Sometimes my role as an Ag journalist affords me an out-of-body viewpoint of agriculture.
Because I did not grow up in the industry but transitioned into it as a journalist years into my career I’ve never really viewed myself as an insider. Still, I have had almost unfettered access to some industry insiders, some of whom have taken me under a wing and helped me understand the things I write about.
One thing I’ve observed over the years as farmers, ranchers and industry officials discuss issues of common interest is how quickly the agriculture industry can turn on itself.
This is happening right now in California’s fractured water wars and it needs to stop.
If you hold to the idea that about 1 percent of the American population farms commercially, then back out all those who do so without a keen interest in irrigation water, the ratio between those who control the water and those who directly use it is staggering.

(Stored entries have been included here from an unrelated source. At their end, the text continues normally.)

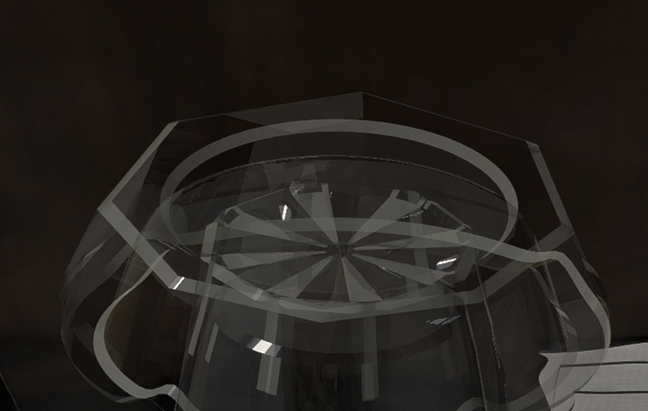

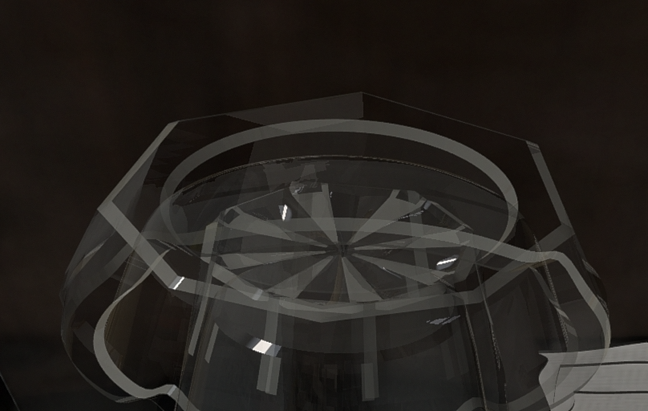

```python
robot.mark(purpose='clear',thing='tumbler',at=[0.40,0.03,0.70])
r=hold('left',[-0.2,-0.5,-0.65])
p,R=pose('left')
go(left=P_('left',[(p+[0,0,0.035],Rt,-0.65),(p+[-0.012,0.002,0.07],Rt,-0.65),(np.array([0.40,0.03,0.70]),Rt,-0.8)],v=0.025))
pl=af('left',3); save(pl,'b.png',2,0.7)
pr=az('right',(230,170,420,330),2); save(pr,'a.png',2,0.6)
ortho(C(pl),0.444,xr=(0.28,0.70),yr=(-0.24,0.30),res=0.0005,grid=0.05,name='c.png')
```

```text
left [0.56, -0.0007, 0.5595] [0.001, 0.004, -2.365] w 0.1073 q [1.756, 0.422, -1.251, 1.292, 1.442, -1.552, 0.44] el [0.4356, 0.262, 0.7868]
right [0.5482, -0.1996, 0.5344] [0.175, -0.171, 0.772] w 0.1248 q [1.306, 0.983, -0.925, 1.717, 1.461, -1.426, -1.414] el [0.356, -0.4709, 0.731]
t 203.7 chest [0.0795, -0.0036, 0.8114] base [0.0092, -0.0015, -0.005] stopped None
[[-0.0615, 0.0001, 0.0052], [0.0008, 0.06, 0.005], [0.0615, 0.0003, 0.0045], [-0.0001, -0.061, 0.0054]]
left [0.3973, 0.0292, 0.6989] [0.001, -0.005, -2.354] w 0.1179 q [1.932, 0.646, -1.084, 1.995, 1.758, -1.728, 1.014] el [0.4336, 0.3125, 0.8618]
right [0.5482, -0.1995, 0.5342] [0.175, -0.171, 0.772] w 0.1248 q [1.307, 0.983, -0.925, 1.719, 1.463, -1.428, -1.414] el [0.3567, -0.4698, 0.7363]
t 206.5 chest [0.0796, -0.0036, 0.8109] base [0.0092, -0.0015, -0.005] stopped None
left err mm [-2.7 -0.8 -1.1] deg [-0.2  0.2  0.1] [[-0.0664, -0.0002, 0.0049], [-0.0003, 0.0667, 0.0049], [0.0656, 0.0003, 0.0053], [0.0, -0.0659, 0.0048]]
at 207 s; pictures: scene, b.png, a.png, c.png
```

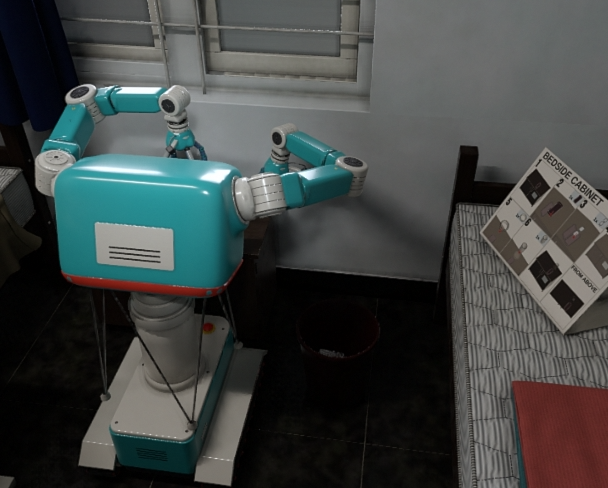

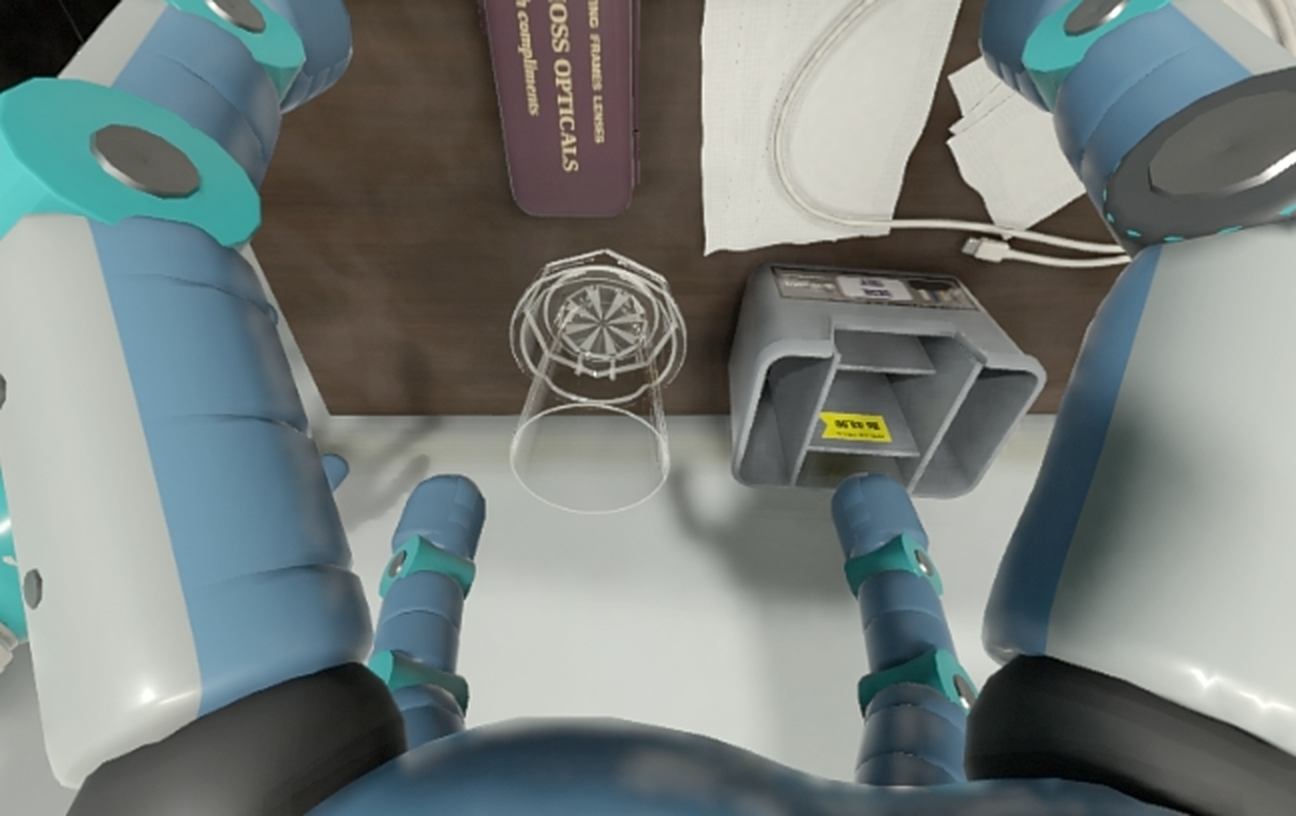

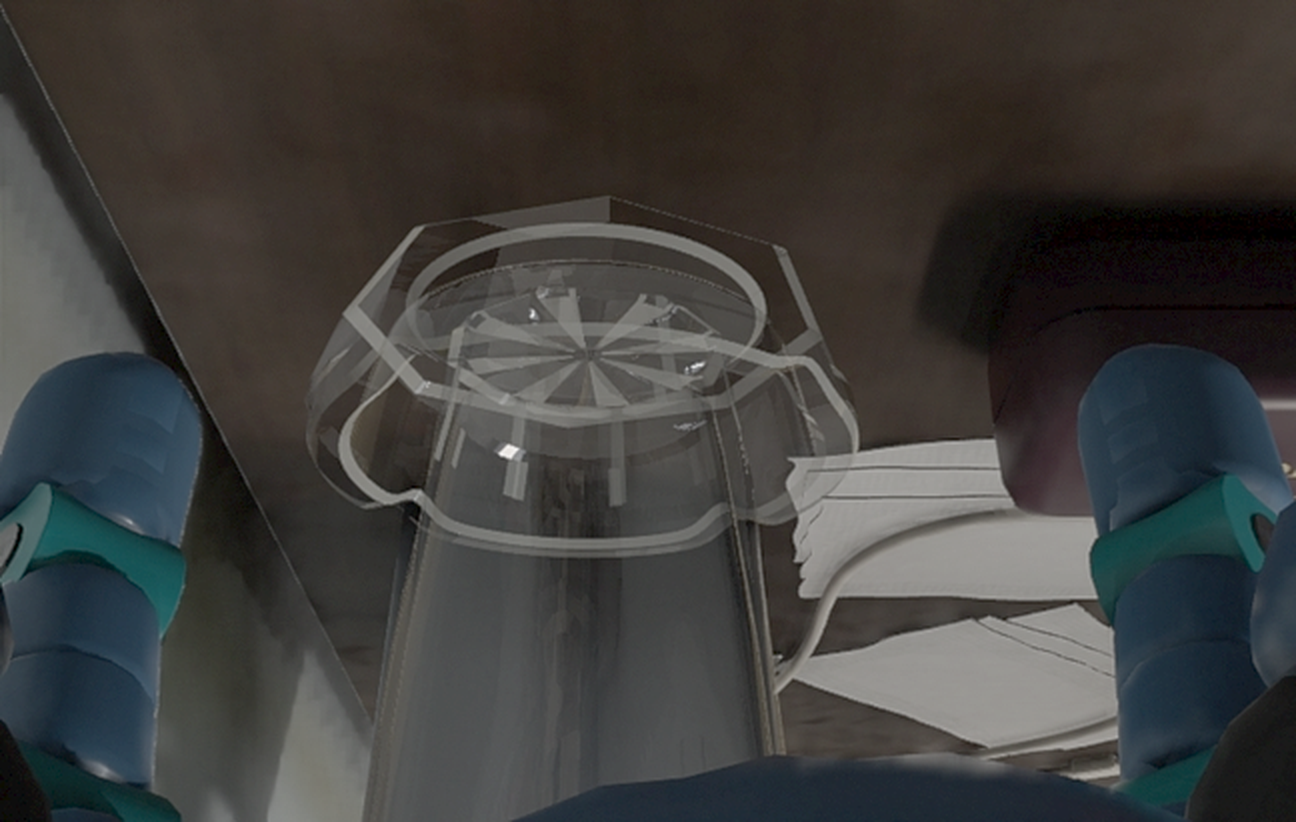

It’s not just the water issues that can pit farmers against each other, but it’s as good an example as any right now given current circumstances.
I’ve spoken with farm leaders about this and of those I’ve talked to, they’ll all agree that agriculture needs to come together on everything that affects the industry. Then when the rumors are leaked from private discussions and lobbying efforts over a cornucopia of issues it becomes apparent that sometimes what they preach they do not practice.
It’s certainly not my aim to “out” those leaders, but you’d know them if I shared their names.
One of them went so far as to personally invite me to chat with him over this very issue. When I left his office I felt good that I’m not the only one with these thoughts and that well-placed Ag leaders share these ideas.
Yet too many times over issues related to water, land use and other big-picture ideas those involved in these groups start to nit-pick. At least that’s what I’m told as I’m never part of those discussions.
The accusations all seem quite plausible as at the coffee shop and elsewhere you’ll hear one story about one group that is “out to lunch” on an issue, then when you sit with those from the “out-to-lunch” crowd, it’s the other side that has it wrong.
Sadly what I’ve said before bears repeating: agriculture can ill-afford to be as fractured as it is. To be specific, our more immediate and long term water needs will require us to check our egos at the door. Generally speaking, we need all the allies we can get.
Fortunately, we have the ability and the technology to overcome these challenges. We simply need to prioritize our political and financial capital to get it done.
How much better off would California be if we moved with the same determination and speed on water storage that is currently being used to build an unnecessary bullet train?